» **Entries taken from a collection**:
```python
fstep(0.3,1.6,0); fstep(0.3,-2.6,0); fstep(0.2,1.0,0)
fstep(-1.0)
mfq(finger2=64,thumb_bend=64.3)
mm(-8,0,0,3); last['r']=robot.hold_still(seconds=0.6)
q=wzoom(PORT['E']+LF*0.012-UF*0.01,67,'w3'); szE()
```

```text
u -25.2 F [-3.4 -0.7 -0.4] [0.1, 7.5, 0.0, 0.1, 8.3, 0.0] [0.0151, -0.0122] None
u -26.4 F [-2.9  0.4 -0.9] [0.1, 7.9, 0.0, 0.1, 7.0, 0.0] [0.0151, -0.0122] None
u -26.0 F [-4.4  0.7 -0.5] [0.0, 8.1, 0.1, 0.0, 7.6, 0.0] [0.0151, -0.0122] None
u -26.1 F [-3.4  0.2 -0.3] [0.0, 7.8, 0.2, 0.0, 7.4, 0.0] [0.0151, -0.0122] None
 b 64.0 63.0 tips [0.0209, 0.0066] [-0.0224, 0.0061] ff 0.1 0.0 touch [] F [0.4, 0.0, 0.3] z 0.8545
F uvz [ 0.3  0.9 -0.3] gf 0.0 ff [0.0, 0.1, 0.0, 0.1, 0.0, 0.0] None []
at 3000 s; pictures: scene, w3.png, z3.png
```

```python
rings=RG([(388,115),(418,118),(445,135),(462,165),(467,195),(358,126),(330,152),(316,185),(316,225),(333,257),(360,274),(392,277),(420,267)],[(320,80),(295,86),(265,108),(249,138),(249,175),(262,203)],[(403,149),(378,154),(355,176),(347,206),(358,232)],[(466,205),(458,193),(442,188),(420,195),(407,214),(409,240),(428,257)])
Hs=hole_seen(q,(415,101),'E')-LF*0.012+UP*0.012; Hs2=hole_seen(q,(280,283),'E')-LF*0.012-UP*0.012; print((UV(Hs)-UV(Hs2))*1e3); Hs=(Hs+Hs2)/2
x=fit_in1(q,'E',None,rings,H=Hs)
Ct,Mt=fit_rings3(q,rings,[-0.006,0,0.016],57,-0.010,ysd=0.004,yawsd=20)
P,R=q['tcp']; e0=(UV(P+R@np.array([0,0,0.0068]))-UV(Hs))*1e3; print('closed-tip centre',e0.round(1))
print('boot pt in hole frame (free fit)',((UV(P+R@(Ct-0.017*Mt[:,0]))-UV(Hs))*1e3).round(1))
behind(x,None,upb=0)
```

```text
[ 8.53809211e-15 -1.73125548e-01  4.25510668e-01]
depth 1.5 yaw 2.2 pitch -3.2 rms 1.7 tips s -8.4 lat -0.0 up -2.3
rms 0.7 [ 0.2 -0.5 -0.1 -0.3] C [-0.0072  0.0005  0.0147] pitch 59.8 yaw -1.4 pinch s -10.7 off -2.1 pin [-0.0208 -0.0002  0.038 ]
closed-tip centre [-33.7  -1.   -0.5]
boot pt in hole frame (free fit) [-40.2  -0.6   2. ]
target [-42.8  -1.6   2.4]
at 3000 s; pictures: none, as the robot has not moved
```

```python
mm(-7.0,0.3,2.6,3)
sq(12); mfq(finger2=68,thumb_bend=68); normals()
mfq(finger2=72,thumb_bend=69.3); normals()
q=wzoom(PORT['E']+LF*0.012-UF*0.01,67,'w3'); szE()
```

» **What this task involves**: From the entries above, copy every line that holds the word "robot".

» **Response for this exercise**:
mm(-8,0,0,3); last['r']=robot.hold_still(seconds=0.6)
at 3000 s; pictures: none, as the robot has not moved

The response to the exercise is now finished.